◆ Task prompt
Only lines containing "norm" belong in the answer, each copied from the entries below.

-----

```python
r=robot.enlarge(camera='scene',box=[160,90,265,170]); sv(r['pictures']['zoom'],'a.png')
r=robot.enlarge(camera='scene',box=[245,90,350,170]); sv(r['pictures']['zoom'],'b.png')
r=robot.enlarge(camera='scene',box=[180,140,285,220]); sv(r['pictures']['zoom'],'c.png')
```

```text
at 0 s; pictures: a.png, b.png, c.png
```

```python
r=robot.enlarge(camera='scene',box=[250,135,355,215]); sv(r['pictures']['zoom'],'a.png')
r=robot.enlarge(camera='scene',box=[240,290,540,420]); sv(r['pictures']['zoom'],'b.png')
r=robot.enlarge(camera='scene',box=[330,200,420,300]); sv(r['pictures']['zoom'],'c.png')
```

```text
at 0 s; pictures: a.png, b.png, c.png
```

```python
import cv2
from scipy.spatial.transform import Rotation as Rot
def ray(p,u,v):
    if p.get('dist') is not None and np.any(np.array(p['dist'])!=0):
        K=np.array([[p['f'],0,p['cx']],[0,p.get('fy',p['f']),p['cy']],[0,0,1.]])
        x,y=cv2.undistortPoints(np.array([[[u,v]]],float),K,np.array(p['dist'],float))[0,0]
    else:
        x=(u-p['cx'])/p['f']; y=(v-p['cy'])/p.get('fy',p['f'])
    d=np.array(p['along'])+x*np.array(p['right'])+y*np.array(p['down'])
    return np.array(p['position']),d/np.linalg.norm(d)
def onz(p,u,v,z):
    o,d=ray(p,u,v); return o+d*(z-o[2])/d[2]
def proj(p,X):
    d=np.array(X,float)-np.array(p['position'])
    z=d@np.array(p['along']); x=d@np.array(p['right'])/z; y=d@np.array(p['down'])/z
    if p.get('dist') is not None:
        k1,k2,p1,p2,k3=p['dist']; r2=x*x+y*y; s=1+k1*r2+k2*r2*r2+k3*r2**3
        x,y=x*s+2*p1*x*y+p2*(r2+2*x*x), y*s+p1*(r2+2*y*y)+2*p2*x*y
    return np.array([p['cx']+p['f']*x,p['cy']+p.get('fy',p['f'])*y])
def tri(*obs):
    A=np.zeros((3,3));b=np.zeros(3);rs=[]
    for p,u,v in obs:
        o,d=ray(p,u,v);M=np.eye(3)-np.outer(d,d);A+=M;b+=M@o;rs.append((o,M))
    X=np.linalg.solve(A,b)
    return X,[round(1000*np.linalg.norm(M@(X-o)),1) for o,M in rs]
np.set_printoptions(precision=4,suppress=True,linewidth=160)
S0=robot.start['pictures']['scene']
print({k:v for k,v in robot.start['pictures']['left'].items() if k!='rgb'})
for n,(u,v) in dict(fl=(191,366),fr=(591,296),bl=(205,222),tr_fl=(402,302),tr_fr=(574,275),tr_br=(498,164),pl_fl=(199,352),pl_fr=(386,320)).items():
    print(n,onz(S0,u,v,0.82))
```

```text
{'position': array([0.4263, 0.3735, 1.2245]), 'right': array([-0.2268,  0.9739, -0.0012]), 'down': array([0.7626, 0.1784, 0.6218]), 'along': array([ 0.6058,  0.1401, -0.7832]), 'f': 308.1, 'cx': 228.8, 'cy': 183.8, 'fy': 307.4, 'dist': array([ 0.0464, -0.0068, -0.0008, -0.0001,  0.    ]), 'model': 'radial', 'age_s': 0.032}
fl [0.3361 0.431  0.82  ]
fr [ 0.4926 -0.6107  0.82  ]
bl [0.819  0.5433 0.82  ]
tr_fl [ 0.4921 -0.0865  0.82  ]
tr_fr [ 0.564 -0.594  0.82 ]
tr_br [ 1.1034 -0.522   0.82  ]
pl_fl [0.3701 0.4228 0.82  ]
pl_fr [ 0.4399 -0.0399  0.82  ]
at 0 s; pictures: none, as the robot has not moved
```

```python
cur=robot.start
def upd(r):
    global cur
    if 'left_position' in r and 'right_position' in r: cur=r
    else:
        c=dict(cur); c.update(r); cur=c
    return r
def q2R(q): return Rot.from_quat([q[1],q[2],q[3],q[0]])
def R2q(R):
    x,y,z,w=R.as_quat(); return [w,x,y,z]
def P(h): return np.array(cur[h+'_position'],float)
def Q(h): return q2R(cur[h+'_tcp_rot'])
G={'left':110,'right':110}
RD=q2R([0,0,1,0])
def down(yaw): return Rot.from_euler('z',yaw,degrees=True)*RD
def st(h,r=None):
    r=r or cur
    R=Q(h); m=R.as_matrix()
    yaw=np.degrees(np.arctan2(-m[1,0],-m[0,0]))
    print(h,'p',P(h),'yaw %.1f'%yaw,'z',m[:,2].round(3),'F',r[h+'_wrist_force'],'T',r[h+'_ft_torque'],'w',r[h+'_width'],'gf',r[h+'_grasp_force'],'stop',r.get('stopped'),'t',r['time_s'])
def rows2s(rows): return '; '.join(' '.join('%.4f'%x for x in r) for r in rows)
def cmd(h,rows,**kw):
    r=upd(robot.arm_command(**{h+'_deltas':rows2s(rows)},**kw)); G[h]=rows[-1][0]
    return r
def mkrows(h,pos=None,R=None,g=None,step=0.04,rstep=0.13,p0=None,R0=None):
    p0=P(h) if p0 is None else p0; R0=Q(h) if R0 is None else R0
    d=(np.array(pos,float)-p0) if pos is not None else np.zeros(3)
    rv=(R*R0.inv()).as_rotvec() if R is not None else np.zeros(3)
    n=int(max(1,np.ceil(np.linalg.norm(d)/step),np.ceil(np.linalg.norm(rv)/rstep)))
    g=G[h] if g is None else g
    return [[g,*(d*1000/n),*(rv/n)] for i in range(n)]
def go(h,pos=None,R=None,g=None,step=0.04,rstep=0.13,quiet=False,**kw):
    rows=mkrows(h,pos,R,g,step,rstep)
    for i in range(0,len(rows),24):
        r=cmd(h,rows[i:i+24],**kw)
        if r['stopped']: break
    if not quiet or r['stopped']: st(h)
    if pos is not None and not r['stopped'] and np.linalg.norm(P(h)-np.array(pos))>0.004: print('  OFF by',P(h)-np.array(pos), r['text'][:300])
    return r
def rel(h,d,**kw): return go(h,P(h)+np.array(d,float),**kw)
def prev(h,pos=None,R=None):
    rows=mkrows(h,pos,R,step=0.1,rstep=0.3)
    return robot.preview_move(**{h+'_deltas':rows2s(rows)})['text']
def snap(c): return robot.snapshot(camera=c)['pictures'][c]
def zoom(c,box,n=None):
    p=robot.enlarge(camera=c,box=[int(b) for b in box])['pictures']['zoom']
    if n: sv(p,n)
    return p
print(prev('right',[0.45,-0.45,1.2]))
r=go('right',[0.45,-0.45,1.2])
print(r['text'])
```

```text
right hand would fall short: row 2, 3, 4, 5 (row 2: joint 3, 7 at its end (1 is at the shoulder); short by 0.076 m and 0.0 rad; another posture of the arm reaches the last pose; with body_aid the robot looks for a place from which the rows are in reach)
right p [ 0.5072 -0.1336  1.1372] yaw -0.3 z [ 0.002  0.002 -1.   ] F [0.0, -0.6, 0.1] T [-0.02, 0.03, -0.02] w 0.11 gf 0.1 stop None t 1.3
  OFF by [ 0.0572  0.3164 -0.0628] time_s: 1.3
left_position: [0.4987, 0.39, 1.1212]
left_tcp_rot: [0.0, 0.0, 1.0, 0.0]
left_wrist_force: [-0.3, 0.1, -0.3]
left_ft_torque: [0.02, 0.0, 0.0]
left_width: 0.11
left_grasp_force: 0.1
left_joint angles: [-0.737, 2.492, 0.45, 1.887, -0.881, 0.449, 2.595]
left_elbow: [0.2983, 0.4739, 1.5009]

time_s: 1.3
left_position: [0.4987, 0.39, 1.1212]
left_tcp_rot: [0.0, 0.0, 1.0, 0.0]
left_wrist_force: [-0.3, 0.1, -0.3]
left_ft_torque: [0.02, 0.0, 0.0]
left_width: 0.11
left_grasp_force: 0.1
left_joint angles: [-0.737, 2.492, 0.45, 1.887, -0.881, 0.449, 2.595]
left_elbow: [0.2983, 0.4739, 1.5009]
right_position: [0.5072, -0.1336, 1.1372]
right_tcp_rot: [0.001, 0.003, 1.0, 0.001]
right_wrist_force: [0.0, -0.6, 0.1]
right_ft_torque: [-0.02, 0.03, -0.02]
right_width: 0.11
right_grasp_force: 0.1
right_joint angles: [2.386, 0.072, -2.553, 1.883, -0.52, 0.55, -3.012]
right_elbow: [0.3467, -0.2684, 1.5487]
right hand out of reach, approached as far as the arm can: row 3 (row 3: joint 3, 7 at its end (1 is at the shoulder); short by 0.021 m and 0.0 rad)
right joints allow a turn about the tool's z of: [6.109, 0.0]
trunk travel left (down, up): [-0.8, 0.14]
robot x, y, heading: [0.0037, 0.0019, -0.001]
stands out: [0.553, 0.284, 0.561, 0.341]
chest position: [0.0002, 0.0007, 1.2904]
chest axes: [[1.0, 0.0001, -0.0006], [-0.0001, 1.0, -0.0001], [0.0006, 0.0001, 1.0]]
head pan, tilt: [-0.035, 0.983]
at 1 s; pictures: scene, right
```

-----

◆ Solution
    return np.array(p['position']),d/np.linalg.norm(d)
    return X,[round(1000*np.linalg.norm(M@(X-o)),1) for o,M in rs]
    n=int(max(1,np.ceil(np.linalg.norm(d)/step),np.ceil(np.linalg.norm(rv)/rstep)))
    if pos is not None and not r['stopped'] and np.linalg.norm(P(h)-np.array(pos))>0.004: print('  OFF by',P(h)-np.array(pos), r['text'][:300])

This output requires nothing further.